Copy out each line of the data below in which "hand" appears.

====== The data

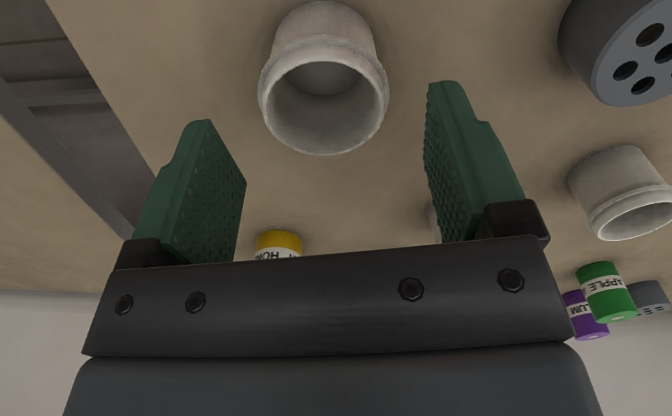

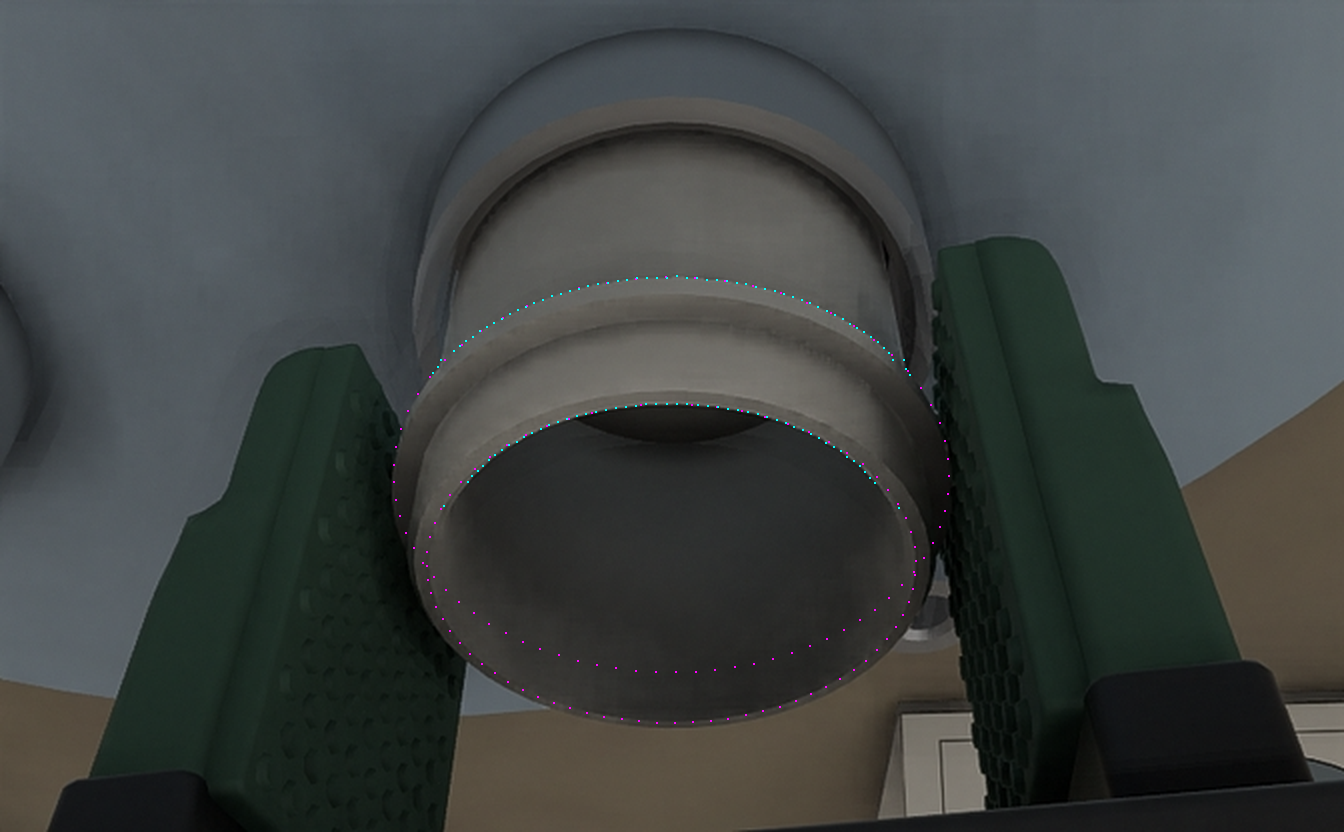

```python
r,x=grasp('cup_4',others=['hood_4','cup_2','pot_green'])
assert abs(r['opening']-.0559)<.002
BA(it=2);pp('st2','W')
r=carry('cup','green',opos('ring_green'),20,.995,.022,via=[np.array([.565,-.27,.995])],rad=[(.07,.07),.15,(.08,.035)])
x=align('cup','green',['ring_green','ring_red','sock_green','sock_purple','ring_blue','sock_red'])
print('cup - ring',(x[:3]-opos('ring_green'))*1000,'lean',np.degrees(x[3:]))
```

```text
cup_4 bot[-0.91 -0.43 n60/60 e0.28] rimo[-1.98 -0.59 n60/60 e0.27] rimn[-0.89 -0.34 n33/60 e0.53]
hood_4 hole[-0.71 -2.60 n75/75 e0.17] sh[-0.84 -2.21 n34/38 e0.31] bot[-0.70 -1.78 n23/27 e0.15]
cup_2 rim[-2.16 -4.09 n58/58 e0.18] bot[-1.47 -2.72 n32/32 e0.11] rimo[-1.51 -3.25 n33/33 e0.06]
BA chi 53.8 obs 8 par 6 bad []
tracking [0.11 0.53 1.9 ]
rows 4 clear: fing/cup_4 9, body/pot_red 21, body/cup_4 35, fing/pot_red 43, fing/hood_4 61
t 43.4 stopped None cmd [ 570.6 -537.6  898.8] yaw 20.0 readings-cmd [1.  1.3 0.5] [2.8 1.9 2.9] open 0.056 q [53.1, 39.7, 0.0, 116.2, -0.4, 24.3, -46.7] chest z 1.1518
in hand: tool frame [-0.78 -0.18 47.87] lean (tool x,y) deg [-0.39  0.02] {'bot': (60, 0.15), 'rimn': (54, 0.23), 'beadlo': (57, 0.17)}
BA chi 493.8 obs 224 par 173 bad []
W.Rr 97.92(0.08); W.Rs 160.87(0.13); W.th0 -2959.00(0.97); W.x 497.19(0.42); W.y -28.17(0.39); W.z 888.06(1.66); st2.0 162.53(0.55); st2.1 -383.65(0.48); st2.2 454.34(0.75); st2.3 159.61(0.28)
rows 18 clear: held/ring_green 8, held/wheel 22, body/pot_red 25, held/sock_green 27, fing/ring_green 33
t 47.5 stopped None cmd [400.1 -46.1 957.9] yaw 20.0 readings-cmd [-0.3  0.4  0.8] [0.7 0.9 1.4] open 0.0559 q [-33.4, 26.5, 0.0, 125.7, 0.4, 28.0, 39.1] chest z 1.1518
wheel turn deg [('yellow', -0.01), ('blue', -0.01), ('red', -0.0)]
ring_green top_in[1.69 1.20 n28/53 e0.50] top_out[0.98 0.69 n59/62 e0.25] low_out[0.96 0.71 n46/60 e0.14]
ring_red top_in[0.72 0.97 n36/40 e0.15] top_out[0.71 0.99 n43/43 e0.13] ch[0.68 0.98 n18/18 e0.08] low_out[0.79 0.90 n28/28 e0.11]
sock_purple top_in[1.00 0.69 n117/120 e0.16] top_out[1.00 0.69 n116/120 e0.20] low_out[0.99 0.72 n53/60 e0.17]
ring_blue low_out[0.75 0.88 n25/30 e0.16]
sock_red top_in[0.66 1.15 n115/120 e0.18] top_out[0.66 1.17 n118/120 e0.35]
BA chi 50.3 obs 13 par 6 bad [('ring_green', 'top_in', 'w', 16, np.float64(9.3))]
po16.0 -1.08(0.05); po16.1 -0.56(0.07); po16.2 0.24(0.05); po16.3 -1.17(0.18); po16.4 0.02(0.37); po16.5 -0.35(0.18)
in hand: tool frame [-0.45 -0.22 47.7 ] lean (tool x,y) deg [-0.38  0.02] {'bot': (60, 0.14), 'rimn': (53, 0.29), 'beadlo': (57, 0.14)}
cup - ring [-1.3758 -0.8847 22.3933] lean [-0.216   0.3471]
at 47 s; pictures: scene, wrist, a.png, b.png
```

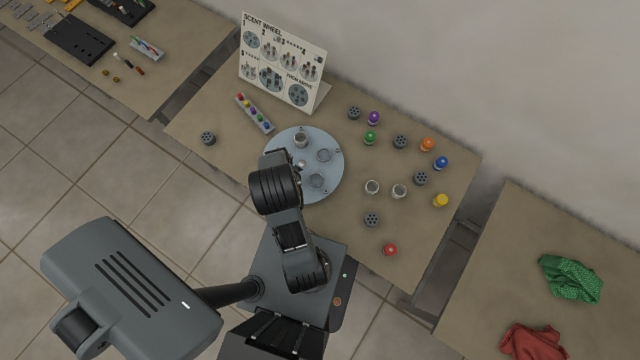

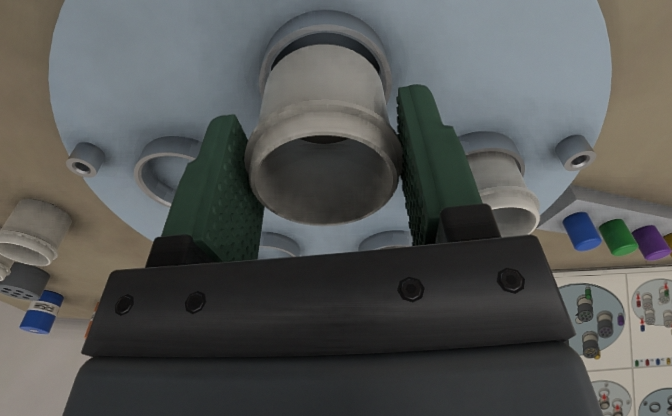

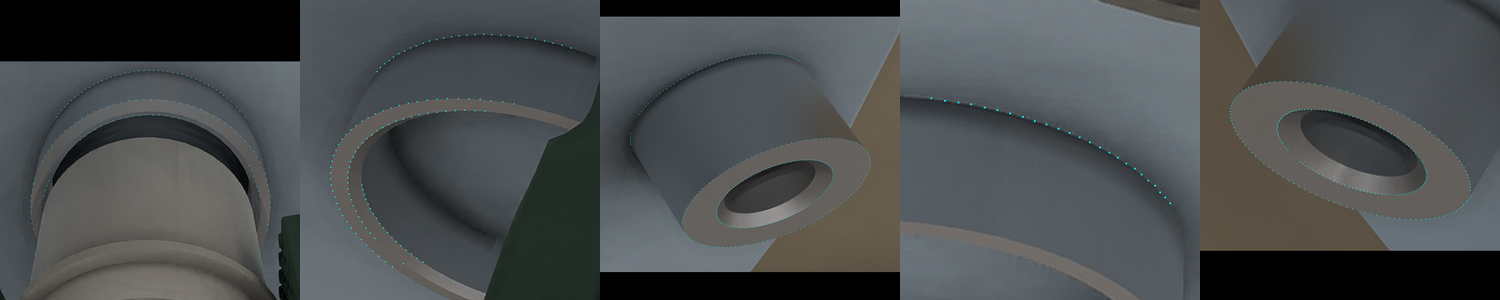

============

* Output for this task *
in hand: tool frame [-0.78 -0.18 47.87] lean (tool x,y) deg [-0.39  0.02] {'bot': (60, 0.15), 'rimn': (54, 0.23), 'beadlo': (57, 0.17)}
in hand: tool frame [-0.45 -0.22 47.7 ] lean (tool x,y) deg [-0.38  0.02] {'bot': (60, 0.14), 'rimn': (53, 0.29), 'beadlo': (57, 0.14)}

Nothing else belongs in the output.